Humbly Serving out of Love for Christ – Guest blog by Jennifer Slattery

My pride can get in the way of my love—to others and to Christ. Though I long to be one who continually gives of herself, without expecting anything in return or caring how I’m perceived, too often my insecurities overshadow my obedience.

I lead my church’s single moms group, and like most ministries, we have a budget we must adhere to. I want to stretch every dime, which means seeking out bargains, making use of what we have, and when necessary, returning the surplus.

I don’t know why or where this arose, but I have a strange anxiety when it comes to returns. Standing in that line with my receipt in one hand, my bag of unused items in the other, I feel nervous and judged. I worry that the cashier will think I stole the items or that I’m being petty in bringing them back, especially when my bags of unused product contain things like $2 bags of flour. I suspect my jumbled emotions come, in part, from a time when, decades ago, I had shoplifted, and sometimes I can still wear that false identity.

Granted, I often receive a few raised brows and some huffs and eyerolls from the clerk. I’m sure they’ve encountered countless shoppers like me—some who really have hot-fingered the items and others who fight with them over every penny. So I get it. This past Monday, standing in a long, slowly moving return line, I understand the tension, but I also understood my why. I knew I could later use every dollar I spared to bless, in some way, the women I served.

Considering this, perhaps I should’ve stood taller. After all, serving others, however we do so, is a noble, eternally-glorious act. But I didn’t. Instead, I wanted to shrink inside myself. To explain to the others in line and the woman who gave me my refund why I was there and why I brought back so many—five bags worth—of baking supplies.

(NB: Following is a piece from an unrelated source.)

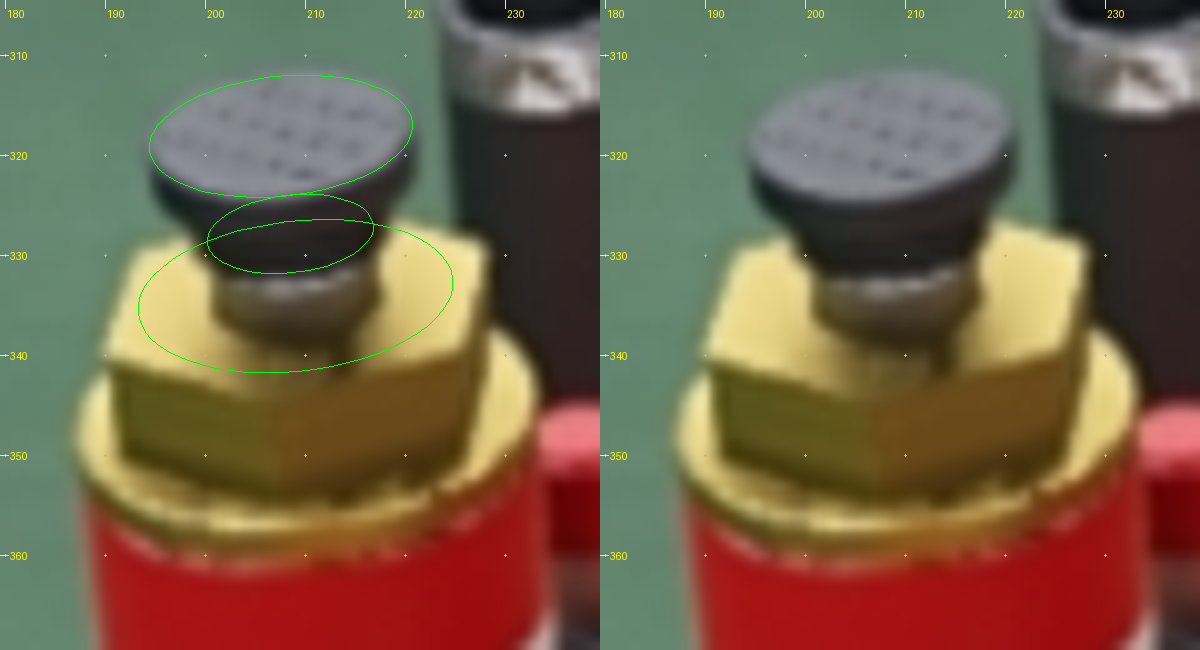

Though this may seem a silly, perhaps even inconsequential example, in giving voice to unwarranted shame, I robbed myself of a precious, holy moment. Of an opportunity, in some small way—granted, very small way—to experience the joy of humility with my Savior. The One who endured ridicule and emptied Himself completely, for me.

So often, it’s not the big sacrifices that most hinder my love, but those small yet important choices to either protect myself and my image or surrender all I am to reveal God’s grace.

In John chapter twelve, we learn of a woman so overwhelmed with love for her Savior, she entered a room full of men to anoint the soon-to-be crucified king. Scripture tells us: Mary took about a pint[ of pure nard, an expensive perfume; she poured it on Jesus’ feet and wiped his feet with her hair. And the house was filled with the fragrance of the perfume (John 12:3, NIV).

She used two very precious things, items that would’ve created a startling picture of love, to all in the room. First, she poured her expensive perfume, which may have been her dowry, upon Christ. Then, she lowered her hair, something dignified women would never do in that culture, and used it, her “glory”, to wipe dirty and smelly feet.

In other words, she brought the best of herself to the lowest possible state in humble praise and adoration. And yes, people scoffed, and I imagine some were speechless. But Christ was pleased.

“Leave her alone,” He told the scoffers. “She’s done this for Me” (paraphrase, John 12:7-8).

When we bring all of ourselves and humbly bow at His feet, whether that means picking up trash after church, returning bags of cheap flour, or tenderly washing the feet of the homeless, God is pleased. And to the scoffers, to those who raise eyebrows, misunderstand, or perhaps question our motives, He says, “Leave her alone. She does this for Me.”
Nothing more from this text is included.